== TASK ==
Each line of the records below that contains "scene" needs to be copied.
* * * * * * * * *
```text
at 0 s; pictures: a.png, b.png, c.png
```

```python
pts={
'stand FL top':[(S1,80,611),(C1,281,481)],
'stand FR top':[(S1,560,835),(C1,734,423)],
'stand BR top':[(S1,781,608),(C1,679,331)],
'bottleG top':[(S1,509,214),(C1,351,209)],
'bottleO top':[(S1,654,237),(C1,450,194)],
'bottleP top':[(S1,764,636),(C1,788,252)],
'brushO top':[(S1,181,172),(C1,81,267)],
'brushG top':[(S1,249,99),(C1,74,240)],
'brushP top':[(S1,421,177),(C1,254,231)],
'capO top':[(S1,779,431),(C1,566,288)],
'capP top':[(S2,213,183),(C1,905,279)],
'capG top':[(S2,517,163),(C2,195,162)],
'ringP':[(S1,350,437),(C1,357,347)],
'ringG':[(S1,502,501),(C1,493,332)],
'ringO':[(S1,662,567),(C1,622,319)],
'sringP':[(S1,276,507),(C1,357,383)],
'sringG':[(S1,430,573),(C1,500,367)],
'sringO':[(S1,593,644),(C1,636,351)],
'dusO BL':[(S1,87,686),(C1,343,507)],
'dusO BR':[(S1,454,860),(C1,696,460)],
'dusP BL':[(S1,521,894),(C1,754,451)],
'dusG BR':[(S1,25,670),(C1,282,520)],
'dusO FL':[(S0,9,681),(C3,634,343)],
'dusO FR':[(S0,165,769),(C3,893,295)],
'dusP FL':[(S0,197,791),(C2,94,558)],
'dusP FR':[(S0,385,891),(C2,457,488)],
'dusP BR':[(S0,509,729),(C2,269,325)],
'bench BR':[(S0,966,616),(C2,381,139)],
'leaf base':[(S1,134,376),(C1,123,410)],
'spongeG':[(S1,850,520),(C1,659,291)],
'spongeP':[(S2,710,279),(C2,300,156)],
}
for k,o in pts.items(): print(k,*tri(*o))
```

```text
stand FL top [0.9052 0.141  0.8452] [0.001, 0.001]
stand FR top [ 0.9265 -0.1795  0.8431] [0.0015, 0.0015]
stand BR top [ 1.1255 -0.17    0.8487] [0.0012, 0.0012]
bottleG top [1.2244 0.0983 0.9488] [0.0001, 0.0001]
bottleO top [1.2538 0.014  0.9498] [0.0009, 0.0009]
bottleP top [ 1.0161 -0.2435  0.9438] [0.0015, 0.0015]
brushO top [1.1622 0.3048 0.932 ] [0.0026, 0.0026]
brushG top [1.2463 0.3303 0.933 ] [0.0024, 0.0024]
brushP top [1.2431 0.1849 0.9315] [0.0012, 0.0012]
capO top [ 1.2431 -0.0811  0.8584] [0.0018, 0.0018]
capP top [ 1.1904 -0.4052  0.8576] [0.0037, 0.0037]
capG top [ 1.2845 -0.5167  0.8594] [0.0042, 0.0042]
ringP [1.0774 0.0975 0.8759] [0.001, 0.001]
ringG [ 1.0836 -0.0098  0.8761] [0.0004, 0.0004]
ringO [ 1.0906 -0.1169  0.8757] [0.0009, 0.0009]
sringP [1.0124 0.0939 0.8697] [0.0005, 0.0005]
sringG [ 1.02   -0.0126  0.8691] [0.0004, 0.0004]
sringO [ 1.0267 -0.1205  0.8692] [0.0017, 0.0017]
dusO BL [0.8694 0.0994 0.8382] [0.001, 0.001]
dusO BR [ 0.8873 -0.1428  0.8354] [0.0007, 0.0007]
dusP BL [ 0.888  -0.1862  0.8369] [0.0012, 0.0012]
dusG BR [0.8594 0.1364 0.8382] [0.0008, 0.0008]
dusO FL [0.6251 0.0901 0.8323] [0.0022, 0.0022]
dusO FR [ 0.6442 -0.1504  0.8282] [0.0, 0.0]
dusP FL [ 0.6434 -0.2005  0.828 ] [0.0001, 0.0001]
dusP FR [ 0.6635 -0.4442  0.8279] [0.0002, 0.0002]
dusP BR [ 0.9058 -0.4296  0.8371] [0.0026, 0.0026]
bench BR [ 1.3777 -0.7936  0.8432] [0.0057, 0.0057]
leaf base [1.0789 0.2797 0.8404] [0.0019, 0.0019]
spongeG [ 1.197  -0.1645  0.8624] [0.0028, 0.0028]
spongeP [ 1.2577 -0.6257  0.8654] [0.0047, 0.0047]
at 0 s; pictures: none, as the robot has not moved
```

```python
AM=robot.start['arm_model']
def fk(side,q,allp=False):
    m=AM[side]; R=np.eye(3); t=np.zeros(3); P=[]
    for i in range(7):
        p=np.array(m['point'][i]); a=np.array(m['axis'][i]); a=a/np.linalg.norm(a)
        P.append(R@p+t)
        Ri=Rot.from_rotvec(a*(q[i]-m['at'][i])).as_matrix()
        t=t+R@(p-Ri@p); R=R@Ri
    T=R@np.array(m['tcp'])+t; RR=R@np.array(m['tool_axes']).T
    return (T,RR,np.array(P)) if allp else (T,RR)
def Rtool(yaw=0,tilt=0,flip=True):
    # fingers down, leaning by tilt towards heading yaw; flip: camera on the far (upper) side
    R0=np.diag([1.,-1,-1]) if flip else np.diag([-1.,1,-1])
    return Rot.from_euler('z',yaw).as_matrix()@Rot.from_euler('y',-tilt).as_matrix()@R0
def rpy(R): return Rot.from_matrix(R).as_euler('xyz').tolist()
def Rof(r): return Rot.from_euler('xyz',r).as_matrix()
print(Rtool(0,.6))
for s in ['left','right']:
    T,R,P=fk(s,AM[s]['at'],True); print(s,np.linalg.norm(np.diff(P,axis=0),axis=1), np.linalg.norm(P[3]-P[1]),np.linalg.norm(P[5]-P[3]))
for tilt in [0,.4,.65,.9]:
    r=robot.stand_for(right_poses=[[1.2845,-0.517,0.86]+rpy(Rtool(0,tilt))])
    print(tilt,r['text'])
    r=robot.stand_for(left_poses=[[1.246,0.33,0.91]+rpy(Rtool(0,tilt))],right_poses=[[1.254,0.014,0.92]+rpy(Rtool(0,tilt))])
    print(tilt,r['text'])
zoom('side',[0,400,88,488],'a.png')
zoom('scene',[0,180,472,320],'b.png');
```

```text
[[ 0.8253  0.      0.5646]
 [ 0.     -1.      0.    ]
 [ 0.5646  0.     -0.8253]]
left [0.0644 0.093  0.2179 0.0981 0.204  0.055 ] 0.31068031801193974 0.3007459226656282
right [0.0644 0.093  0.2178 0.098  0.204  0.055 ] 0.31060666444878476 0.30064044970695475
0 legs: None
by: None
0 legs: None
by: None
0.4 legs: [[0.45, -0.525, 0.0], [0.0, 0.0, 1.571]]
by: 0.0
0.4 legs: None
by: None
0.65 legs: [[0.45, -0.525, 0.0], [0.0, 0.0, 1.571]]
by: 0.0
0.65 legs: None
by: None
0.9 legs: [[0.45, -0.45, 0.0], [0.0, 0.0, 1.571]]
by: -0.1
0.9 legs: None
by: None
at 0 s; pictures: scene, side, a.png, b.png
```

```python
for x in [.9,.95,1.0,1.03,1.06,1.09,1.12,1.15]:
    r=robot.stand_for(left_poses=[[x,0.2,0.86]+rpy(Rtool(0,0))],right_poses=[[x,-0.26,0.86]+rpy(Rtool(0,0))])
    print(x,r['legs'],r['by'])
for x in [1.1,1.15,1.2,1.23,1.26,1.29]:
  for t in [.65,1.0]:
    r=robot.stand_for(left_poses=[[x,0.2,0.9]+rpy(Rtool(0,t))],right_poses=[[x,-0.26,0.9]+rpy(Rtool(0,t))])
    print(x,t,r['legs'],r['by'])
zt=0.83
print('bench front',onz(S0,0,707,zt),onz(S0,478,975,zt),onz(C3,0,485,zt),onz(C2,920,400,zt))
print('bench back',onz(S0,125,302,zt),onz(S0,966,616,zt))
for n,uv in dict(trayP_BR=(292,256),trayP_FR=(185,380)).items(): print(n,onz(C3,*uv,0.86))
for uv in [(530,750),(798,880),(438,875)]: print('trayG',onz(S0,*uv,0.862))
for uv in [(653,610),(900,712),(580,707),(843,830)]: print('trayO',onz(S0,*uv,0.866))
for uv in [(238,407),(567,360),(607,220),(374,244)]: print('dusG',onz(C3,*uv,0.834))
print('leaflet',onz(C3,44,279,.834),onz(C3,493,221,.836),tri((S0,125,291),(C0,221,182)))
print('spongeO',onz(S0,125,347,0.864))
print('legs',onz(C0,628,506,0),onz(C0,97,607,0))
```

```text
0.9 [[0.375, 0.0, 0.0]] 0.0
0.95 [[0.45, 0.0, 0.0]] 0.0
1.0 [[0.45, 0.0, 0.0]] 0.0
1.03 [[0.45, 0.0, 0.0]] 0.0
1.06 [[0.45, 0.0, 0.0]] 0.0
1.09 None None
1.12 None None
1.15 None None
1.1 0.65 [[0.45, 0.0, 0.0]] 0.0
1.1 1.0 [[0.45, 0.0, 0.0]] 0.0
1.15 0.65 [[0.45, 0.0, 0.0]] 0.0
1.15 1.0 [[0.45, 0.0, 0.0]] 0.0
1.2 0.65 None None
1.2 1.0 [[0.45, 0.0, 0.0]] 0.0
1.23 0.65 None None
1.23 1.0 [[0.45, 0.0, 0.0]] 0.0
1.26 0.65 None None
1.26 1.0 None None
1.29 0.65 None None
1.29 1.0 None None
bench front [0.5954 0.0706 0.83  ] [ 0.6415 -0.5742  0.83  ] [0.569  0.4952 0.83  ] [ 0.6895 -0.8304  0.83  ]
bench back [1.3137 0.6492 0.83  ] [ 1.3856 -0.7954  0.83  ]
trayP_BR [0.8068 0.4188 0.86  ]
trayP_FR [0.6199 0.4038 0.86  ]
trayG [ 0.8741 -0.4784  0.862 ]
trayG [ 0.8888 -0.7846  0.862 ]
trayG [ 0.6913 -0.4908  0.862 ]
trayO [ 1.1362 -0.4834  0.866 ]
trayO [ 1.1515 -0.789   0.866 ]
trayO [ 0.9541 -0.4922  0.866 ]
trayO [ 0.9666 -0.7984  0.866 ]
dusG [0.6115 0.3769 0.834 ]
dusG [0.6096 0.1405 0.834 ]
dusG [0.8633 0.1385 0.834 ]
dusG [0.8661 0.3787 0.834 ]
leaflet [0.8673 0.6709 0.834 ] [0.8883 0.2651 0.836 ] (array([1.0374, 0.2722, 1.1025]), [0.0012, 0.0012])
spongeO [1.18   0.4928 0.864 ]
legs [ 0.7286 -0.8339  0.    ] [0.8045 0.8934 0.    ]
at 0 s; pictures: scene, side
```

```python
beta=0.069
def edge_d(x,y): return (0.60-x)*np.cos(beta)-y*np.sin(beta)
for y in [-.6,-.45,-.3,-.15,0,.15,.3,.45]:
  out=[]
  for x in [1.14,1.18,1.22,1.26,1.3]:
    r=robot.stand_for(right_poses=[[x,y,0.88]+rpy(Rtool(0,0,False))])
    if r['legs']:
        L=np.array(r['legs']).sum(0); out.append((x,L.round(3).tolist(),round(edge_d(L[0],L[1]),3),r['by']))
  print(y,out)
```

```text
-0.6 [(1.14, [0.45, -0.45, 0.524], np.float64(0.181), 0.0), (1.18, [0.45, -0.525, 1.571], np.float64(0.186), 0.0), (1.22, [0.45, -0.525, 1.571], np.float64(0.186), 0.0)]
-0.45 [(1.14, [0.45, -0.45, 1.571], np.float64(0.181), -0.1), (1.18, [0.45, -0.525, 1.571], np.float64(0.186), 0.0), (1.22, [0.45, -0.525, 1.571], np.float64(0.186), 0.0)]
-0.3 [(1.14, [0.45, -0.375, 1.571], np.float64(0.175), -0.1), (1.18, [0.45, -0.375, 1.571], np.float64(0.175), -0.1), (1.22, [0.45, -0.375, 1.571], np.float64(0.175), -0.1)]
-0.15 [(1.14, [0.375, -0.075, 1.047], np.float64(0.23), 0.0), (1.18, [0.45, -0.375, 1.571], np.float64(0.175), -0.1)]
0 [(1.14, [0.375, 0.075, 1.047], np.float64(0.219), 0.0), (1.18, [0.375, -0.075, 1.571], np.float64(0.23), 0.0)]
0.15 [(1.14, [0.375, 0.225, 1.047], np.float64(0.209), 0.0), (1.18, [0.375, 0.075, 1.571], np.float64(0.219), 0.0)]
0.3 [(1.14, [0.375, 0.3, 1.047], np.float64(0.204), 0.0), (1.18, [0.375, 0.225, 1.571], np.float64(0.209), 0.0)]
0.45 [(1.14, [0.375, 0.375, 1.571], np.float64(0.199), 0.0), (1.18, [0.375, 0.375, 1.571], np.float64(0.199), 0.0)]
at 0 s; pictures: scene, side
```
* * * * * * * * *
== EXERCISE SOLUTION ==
zoom('scene',[0,180,472,320],'b.png');
at 0 s; pictures: scene, side, a.png, b.png
at 0 s; pictures: scene, side
at 0 s; pictures: scene, side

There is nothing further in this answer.